With thanks to Historian Debbie Cameron, Dr. Vivien Newman and to Leo van Bergen, Dutch medical historian
Leo van Bergen contacted me recently about WW1 female poet Nina Mardel, who I had not yet researched. I found a Nina Mardel-Ferreiro on the Find my Past website and have just checked in Dr. Vivien Newman's "Tumult and Tears" book about WW1 female poets and on page 182, Dr.
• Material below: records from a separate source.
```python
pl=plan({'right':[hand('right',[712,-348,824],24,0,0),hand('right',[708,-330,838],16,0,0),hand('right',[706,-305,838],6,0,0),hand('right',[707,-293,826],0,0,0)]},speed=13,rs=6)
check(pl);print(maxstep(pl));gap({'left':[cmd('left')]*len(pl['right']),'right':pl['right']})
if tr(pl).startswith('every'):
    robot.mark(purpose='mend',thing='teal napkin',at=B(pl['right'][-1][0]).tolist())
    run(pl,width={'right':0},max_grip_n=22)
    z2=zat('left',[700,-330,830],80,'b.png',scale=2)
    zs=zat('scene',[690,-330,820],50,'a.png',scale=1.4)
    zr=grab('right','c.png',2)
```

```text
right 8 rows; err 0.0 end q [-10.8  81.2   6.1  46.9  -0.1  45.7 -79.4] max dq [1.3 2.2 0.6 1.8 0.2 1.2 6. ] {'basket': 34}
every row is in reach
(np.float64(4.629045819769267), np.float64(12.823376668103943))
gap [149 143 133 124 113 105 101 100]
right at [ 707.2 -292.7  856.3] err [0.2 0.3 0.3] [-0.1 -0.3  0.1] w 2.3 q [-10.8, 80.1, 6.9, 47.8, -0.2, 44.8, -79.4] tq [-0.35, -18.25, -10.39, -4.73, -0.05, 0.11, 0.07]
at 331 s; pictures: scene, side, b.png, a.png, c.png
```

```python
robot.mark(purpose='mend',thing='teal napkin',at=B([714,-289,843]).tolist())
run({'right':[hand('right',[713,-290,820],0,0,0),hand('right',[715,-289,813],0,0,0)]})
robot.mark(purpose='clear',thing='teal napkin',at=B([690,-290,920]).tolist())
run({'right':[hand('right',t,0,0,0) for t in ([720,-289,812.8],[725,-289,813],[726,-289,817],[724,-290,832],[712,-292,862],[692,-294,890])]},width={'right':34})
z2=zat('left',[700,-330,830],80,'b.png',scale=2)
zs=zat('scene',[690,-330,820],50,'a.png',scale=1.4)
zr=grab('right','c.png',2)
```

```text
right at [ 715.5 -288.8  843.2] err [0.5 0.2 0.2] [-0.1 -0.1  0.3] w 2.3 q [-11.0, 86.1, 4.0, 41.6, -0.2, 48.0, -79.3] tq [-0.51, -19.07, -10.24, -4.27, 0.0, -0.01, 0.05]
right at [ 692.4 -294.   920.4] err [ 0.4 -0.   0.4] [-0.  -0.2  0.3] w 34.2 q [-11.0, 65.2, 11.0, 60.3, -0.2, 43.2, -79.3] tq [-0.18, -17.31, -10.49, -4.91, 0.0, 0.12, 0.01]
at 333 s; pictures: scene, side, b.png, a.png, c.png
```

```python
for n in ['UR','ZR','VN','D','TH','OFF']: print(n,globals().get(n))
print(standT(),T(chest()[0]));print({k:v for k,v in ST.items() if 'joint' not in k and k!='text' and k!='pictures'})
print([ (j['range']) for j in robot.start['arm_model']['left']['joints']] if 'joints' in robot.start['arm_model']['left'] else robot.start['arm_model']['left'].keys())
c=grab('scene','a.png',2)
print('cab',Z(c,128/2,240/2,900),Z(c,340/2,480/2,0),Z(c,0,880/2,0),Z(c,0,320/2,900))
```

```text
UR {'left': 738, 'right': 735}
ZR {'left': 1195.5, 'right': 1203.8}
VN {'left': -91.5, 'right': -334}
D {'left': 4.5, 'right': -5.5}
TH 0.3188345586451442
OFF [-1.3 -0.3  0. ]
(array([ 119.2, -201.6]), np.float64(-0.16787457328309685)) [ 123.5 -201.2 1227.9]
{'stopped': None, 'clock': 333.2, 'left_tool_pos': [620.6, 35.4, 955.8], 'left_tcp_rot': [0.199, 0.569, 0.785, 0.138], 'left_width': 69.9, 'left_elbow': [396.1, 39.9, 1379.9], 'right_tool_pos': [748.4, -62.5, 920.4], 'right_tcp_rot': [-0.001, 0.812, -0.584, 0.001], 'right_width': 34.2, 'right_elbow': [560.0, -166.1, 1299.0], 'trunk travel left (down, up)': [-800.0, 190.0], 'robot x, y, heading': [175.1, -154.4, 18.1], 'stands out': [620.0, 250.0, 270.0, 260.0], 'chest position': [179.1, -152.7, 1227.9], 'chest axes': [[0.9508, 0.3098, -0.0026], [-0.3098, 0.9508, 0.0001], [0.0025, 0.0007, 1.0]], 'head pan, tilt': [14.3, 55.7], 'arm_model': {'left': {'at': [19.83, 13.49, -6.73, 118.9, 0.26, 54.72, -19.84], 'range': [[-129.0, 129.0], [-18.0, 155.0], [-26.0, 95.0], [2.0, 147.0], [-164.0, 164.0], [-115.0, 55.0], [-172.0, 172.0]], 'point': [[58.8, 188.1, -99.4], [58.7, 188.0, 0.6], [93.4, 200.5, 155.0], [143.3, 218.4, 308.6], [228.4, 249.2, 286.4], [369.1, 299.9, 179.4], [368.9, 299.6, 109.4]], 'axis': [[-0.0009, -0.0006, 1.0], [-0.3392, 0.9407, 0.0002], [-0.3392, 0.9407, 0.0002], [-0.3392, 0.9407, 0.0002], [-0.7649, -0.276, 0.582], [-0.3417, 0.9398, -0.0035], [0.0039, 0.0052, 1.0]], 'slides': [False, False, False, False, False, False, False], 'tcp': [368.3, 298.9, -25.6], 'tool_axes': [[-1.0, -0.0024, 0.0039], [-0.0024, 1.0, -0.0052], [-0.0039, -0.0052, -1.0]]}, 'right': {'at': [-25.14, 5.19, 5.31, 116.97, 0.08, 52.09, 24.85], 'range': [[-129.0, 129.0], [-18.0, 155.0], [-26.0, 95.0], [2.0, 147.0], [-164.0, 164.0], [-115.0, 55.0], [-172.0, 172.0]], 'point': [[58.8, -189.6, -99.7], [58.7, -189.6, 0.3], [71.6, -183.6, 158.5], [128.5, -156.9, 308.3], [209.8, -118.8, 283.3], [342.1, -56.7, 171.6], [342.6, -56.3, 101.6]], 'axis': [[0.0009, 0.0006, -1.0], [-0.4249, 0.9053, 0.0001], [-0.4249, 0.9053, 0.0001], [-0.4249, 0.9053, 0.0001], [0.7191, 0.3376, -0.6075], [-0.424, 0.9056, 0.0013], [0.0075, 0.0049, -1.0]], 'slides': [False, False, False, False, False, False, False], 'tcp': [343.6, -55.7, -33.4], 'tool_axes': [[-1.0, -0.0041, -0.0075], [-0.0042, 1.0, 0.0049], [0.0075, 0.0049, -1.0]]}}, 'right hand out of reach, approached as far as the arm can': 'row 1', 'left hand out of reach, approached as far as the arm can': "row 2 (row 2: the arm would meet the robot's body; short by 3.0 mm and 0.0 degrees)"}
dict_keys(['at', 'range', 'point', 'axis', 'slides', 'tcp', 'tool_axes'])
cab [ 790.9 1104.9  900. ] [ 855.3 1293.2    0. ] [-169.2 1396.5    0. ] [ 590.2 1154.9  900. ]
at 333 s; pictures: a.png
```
Newman gives an explanation.
Nina Mardel was the pen name of Mary Amelia Jose Mardel-Ferreiro, who was a professional nurse who trained at the London Hospital. She served as Mary Ferreira with the Queen Alexandra's Imperial Military Nursing Service. In 1918 she married a former patient - John Fleming, who had been wounde. In 1924 they went to live in Australia”. ("Tumult &Tears: The Story of the Great War Through the Eyes and Lives of its Women Poets", Pen & Sword History, Barnsley, 2016.)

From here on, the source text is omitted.